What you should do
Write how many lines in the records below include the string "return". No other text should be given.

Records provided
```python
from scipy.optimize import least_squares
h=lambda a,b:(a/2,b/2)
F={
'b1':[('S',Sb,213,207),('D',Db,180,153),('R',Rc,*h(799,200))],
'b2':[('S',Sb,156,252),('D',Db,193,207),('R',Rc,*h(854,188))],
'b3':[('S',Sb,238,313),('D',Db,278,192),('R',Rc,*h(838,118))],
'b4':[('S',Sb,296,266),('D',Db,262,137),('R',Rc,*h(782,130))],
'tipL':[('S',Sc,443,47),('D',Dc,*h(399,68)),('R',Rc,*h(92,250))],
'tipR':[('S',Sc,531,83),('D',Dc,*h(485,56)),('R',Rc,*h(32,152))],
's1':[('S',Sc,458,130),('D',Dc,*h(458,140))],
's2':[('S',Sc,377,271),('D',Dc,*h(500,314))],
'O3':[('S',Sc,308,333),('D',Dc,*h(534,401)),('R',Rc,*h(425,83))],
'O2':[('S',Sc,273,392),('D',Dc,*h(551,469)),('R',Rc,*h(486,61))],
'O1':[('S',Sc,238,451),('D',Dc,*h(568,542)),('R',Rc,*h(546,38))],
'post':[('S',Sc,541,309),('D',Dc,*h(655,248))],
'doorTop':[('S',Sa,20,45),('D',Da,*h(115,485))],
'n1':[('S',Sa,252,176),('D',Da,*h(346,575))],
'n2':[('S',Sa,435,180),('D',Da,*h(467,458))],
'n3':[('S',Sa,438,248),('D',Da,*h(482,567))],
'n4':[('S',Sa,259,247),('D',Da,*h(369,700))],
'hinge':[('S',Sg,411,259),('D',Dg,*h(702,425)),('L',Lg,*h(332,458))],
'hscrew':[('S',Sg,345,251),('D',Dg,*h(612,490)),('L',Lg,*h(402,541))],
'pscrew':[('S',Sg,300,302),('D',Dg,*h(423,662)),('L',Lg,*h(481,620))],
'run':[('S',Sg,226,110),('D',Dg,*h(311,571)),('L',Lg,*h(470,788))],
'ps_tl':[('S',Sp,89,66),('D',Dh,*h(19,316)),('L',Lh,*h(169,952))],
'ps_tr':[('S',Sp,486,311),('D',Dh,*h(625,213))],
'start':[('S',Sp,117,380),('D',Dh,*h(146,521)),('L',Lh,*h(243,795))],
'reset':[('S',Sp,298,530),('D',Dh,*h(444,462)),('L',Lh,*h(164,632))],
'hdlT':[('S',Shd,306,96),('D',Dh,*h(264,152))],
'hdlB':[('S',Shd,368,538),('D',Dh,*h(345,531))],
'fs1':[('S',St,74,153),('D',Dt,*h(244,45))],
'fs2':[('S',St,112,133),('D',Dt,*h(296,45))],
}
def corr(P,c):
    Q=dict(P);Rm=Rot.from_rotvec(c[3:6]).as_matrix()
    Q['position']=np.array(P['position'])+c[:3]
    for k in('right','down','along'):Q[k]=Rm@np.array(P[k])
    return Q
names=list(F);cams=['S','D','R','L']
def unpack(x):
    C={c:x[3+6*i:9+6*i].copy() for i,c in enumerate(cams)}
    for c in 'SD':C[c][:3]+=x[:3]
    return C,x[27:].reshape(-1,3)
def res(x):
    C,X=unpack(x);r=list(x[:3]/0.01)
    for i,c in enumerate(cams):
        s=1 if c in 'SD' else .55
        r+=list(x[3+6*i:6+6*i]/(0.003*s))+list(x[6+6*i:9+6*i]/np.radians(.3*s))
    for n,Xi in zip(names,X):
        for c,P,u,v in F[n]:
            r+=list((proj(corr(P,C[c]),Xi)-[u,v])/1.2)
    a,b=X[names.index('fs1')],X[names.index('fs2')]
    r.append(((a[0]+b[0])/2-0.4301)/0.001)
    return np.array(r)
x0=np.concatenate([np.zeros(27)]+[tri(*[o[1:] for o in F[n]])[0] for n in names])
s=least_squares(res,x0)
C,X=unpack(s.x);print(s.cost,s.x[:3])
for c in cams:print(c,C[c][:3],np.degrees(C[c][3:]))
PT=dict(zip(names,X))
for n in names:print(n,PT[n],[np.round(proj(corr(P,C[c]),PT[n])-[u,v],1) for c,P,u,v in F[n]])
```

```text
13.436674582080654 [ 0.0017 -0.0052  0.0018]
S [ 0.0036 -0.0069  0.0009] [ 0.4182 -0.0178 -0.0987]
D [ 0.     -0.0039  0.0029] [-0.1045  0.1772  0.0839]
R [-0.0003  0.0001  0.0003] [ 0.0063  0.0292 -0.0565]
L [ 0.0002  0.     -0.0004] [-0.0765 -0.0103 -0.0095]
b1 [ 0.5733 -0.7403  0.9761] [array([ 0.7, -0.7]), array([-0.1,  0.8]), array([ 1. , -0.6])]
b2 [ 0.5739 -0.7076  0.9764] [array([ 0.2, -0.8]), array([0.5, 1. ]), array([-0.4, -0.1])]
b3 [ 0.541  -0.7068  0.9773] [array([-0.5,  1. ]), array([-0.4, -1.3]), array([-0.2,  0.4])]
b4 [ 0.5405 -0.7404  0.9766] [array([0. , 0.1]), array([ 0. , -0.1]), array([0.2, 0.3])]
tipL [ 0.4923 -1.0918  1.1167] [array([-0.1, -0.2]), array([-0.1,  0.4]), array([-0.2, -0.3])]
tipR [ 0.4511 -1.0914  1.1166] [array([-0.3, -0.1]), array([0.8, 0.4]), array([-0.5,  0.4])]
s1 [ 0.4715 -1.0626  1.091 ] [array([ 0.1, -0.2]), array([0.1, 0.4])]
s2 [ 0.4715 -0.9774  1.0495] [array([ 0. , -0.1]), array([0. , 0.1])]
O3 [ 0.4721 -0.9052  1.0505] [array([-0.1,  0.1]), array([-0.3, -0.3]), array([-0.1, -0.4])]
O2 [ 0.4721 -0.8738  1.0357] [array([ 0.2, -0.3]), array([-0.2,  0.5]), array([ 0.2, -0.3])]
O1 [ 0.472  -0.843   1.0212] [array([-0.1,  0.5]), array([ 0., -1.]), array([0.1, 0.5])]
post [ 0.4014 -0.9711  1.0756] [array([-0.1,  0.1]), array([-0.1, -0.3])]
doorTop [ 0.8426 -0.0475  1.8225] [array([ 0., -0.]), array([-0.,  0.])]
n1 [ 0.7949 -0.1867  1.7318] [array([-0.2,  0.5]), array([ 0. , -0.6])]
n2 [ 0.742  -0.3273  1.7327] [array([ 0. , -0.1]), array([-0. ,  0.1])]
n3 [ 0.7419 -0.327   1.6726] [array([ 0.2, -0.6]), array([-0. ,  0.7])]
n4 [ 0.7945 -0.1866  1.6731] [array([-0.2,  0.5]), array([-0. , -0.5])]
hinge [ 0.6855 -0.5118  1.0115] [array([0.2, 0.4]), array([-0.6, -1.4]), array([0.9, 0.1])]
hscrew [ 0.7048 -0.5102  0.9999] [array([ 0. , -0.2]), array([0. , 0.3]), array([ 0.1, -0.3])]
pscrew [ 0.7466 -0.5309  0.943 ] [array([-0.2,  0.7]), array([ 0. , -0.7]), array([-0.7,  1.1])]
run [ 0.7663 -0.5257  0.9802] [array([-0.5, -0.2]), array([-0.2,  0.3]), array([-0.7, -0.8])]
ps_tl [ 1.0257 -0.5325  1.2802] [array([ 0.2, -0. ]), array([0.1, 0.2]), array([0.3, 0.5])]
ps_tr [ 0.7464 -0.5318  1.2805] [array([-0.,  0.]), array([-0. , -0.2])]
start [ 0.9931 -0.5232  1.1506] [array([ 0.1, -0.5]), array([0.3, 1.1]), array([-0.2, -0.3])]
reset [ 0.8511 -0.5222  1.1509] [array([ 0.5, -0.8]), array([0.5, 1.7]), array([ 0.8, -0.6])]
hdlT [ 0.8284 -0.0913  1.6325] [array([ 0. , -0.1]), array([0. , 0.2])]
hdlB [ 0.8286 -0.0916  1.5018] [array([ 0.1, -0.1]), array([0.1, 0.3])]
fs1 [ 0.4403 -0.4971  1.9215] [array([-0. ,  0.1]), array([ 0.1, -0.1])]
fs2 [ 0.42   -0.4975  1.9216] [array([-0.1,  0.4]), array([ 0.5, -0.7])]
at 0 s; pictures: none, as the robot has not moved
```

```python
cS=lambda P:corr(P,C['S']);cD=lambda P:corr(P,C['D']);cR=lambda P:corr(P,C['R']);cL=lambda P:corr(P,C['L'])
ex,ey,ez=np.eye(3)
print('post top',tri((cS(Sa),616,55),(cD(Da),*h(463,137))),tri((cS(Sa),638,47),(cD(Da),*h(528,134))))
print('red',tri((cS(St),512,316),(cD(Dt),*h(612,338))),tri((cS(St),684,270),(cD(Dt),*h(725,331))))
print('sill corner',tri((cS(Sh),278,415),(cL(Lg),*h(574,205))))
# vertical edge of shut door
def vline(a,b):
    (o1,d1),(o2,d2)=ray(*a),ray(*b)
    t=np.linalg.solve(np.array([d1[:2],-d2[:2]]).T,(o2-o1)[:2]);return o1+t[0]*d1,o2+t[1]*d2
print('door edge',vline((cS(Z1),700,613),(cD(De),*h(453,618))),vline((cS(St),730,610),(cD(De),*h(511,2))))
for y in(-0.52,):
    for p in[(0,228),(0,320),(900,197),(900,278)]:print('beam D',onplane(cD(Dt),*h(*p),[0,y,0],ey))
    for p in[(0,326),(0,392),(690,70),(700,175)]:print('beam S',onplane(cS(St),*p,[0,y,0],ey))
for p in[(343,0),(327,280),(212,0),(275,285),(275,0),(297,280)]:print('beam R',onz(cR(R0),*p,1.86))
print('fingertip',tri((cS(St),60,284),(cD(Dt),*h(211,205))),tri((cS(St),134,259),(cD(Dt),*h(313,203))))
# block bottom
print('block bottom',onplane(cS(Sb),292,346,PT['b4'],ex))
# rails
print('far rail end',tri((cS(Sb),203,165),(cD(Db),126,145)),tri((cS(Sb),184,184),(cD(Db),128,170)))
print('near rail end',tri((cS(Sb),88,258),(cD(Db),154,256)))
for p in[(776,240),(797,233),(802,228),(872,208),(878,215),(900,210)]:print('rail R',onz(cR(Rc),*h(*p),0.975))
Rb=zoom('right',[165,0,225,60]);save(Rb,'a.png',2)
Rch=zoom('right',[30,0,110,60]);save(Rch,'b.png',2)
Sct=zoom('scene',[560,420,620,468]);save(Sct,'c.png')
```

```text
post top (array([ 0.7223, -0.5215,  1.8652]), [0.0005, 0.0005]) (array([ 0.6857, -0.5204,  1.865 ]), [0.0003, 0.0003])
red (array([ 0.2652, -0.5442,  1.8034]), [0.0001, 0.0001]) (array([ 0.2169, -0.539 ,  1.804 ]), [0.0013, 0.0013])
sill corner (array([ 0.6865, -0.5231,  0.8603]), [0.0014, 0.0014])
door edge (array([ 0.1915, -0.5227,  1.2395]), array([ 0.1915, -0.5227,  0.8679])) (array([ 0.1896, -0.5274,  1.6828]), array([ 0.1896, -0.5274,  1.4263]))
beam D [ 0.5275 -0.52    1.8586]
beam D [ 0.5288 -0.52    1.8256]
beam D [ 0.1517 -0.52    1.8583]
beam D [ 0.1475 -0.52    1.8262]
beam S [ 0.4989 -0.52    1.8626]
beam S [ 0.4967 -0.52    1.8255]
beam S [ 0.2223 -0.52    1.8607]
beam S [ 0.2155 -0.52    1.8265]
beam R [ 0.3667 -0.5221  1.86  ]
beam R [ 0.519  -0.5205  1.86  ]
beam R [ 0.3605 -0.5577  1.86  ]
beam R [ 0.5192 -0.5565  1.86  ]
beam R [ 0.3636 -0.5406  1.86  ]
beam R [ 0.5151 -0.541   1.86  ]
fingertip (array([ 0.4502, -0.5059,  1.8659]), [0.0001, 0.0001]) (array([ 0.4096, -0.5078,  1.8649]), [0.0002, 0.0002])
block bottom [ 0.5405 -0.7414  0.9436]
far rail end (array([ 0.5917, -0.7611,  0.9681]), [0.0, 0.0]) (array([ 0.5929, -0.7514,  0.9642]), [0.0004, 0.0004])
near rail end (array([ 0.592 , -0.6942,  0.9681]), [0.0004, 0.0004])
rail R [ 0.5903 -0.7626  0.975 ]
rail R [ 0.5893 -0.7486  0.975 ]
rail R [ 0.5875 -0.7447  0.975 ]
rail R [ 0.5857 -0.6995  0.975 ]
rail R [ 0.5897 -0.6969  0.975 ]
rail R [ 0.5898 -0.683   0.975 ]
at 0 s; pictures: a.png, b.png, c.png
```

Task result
4